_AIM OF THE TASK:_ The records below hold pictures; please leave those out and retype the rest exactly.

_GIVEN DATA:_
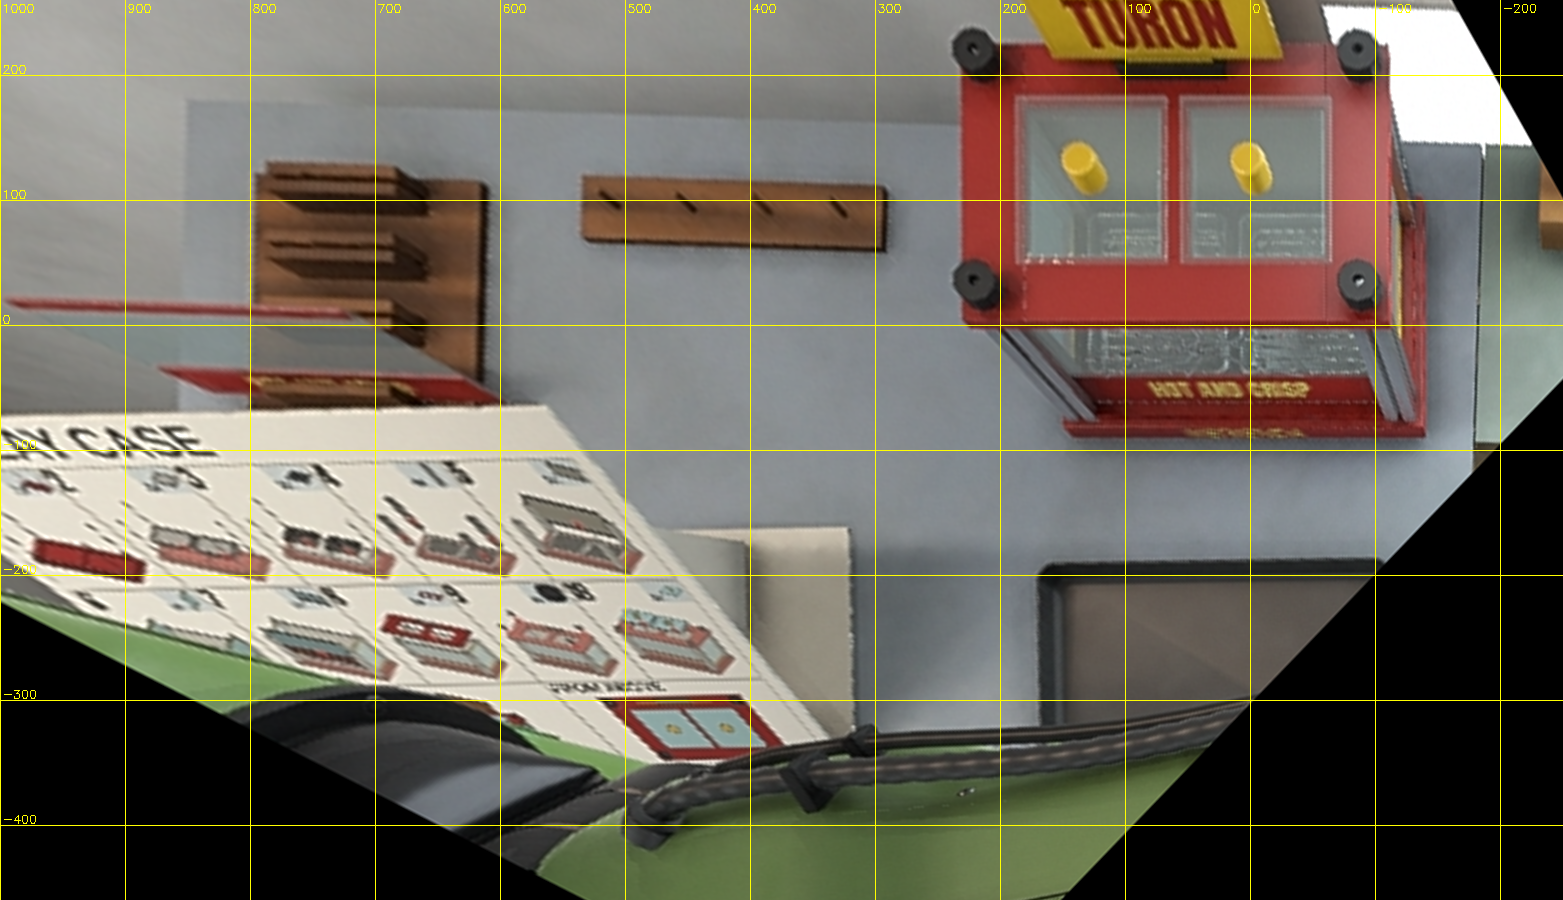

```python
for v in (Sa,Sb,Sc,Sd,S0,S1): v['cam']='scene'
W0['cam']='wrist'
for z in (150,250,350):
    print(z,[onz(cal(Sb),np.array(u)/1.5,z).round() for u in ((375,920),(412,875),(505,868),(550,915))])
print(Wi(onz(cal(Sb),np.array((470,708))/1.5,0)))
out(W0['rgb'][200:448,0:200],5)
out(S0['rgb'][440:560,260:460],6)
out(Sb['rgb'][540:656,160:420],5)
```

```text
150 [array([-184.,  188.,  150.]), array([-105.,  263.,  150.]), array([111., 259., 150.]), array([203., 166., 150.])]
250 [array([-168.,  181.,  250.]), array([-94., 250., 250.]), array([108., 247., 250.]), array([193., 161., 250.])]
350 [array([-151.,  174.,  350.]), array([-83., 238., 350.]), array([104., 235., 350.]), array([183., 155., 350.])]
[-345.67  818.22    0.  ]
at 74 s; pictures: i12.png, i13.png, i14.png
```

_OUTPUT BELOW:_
```python
for v in (Sa,Sb,Sc,Sd,S0,S1): v['cam']='scene'
W0['cam']='wrist'
for z in (150,250,350):
    print(z,[onz(cal(Sb),np.array(u)/1.5,z).round() for u in ((375,920),(412,875),(505,868),(550,915))])
print(Wi(onz(cal(Sb),np.array((470,708))/1.5,0)))
out(W0['rgb'][200:448,0:200],5)
out(S0['rgb'][440:560,260:460],6)
out(Sb['rgb'][540:656,160:420],5)
```

```text
150 [array([-184.,  188.,  150.]), array([-105.,  263.,  150.]), array([111., 259., 150.]), array([203., 166., 150.])]
250 [array([-168.,  181.,  250.]), array([-94., 250., 250.]), array([108., 247., 250.]), array([193., 161., 250.])]
350 [array([-151.,  174.,  350.]), array([-83., 238., 350.]), array([104., 235., 350.]), array([183., 155., 350.])]
[-345.67  818.22    0.  ]
at 74 s; pictures: i12.png, i13.png, i14.png
```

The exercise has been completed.